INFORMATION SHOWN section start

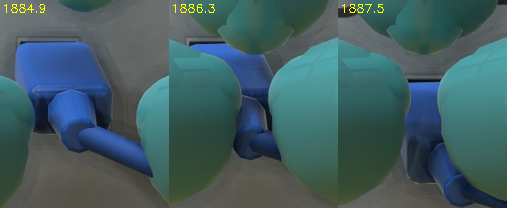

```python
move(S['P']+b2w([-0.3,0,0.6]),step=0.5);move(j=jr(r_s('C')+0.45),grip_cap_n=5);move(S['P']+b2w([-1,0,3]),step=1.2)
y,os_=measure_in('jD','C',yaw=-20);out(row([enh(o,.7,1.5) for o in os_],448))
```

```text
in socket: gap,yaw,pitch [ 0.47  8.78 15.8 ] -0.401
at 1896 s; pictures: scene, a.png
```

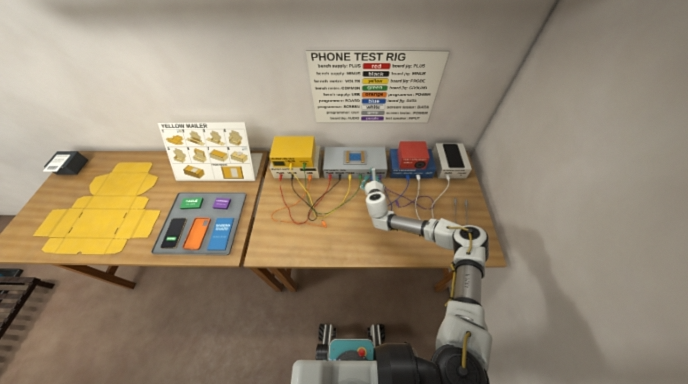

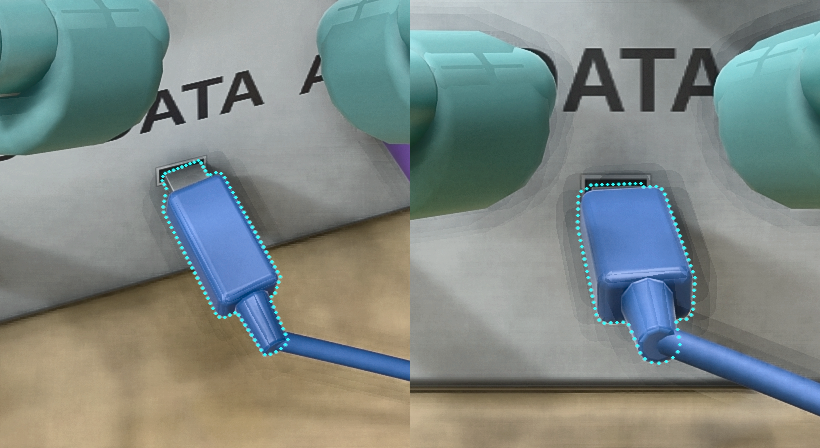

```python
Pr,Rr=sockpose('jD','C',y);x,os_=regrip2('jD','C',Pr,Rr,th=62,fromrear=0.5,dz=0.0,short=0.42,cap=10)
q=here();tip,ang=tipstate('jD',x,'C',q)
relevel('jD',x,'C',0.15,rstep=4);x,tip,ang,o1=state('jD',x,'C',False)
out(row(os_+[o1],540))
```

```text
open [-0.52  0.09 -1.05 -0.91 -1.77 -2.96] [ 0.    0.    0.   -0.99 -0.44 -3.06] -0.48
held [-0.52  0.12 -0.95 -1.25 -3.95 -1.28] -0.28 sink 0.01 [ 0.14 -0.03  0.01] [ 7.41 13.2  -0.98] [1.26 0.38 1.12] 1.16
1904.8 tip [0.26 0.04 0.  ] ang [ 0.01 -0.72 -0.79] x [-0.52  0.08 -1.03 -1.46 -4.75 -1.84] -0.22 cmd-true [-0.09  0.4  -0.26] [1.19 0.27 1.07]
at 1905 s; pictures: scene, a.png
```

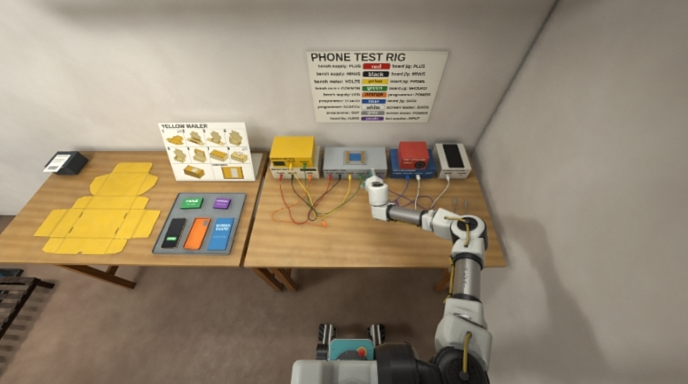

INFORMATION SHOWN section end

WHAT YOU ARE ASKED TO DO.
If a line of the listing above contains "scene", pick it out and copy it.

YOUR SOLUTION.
at 1896 s; pictures: scene, a.png
at 1905 s; pictures: scene, a.png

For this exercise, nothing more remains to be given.